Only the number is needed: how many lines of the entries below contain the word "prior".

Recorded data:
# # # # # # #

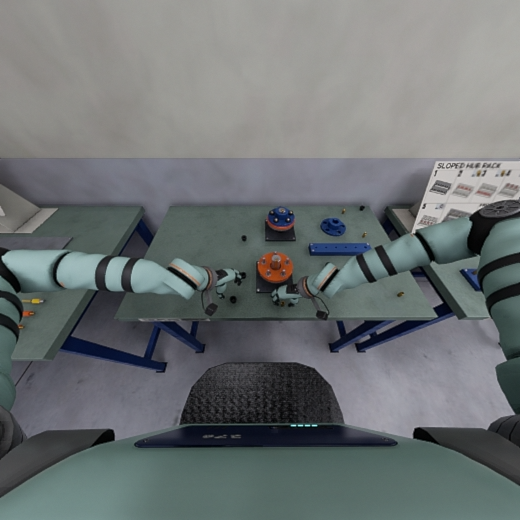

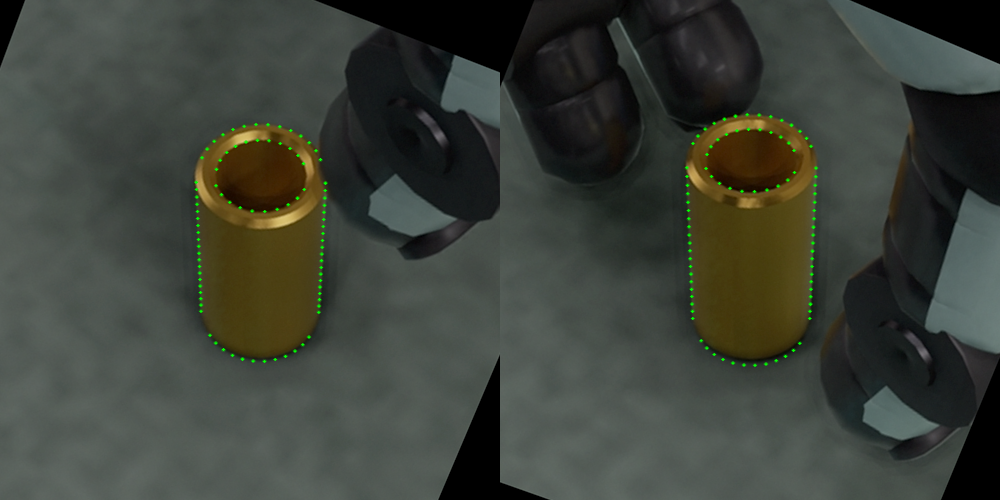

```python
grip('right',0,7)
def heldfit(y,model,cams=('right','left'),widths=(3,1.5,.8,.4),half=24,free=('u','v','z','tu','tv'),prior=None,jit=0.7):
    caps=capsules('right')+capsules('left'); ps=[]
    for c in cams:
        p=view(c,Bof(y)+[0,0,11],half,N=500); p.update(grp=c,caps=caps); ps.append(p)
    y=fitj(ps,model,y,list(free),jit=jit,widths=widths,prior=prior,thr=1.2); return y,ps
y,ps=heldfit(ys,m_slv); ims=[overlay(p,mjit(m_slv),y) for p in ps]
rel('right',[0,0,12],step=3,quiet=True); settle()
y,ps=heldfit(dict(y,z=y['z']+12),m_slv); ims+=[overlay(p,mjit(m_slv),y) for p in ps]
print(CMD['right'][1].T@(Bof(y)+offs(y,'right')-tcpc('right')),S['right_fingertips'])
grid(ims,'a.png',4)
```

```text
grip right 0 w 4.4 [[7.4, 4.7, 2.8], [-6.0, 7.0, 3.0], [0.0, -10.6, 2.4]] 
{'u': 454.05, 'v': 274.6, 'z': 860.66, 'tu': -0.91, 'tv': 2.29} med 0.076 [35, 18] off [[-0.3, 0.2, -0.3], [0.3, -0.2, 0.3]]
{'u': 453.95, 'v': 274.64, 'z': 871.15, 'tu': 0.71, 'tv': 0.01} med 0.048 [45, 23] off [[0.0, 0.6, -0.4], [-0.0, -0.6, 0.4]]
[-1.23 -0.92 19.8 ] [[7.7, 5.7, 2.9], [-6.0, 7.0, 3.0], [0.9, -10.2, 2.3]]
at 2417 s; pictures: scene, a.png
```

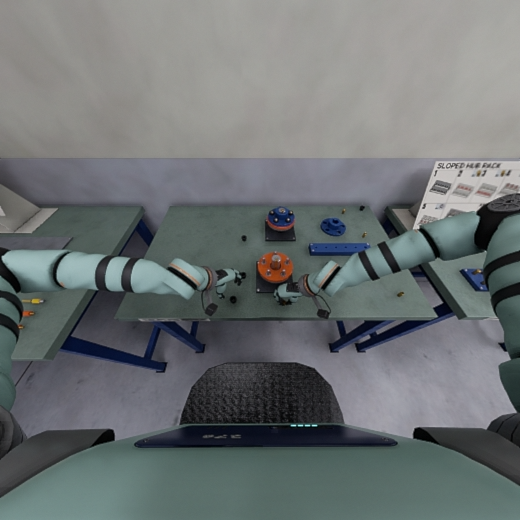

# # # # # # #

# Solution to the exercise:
2